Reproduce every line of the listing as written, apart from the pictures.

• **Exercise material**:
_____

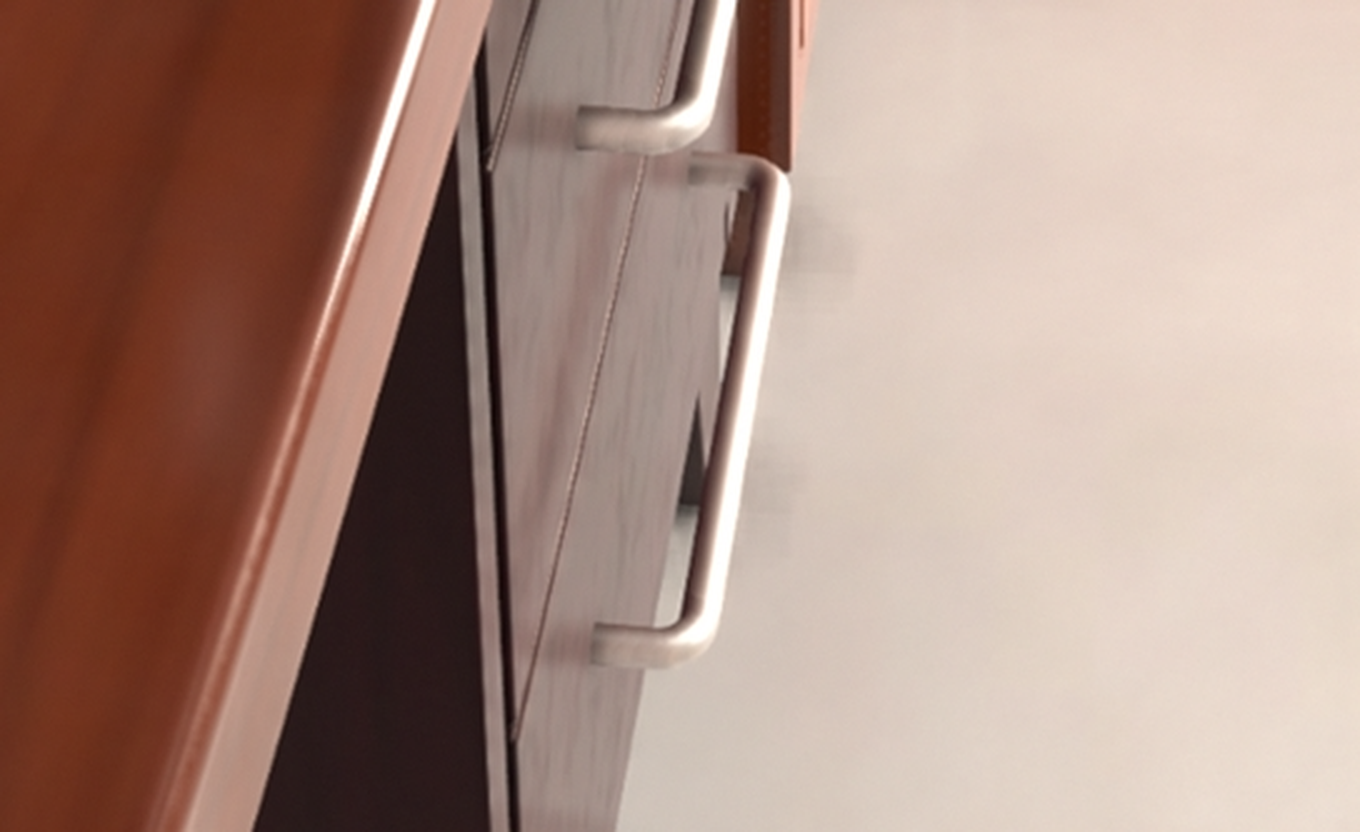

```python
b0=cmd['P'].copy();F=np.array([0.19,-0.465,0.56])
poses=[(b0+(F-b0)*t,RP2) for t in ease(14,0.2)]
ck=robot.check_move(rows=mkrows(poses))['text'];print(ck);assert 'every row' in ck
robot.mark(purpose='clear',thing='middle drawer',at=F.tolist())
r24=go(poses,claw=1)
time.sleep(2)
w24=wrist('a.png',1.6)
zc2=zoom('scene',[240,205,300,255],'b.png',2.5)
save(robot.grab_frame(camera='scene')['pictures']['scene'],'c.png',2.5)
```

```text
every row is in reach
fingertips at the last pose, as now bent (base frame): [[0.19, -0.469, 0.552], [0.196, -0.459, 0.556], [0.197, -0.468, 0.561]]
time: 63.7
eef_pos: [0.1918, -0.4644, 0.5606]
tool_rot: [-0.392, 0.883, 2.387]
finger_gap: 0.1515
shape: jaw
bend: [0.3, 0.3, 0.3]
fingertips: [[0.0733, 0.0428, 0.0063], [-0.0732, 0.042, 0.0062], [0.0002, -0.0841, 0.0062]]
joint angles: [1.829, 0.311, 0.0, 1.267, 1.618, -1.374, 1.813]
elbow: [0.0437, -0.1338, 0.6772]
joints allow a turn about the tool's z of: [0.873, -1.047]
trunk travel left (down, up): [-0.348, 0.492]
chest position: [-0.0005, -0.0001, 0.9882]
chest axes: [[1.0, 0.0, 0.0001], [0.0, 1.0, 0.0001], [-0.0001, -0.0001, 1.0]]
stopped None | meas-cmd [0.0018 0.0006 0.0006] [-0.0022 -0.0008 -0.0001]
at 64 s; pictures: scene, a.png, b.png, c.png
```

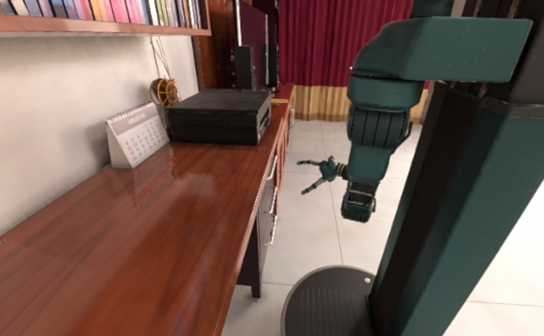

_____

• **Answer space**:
```python
b0=cmd['P'].copy();F=np.array([0.19,-0.465,0.56])
poses=[(b0+(F-b0)*t,RP2) for t in ease(14,0.2)]
ck=robot.check_move(rows=mkrows(poses))['text'];print(ck);assert 'every row' in ck
robot.mark(purpose='clear',thing='middle drawer',at=F.tolist())
r24=go(poses,claw=1)
time.sleep(2)
w24=wrist('a.png',1.6)
zc2=zoom('scene',[240,205,300,255],'b.png',2.5)
save(robot.grab_frame(camera='scene')['pictures']['scene'],'c.png',2.5)
```

```text
every row is in reach
fingertips at the last pose, as now bent (base frame): [[0.19, -0.469, 0.552], [0.196, -0.459, 0.556], [0.197, -0.468, 0.561]]
time: 63.7
eef_pos: [0.1918, -0.4644, 0.5606]
tool_rot: [-0.392, 0.883, 2.387]
finger_gap: 0.1515
shape: jaw
bend: [0.3, 0.3, 0.3]
fingertips: [[0.0733, 0.0428, 0.0063], [-0.0732, 0.042, 0.0062], [0.0002, -0.0841, 0.0062]]
joint angles: [1.829, 0.311, 0.0, 1.267, 1.618, -1.374, 1.813]
elbow: [0.0437, -0.1338, 0.6772]
joints allow a turn about the tool's z of: [0.873, -1.047]
trunk travel left (down, up): [-0.348, 0.492]
chest position: [-0.0005, -0.0001, 0.9882]
chest axes: [[1.0, 0.0, 0.0001], [0.0, 1.0, 0.0001], [-0.0001, -0.0001, 1.0]]
stopped None | meas-cmd [0.0018 0.0006 0.0006] [-0.0022 -0.0008 -0.0001]
at 64 s; pictures: scene, a.png, b.png, c.png
```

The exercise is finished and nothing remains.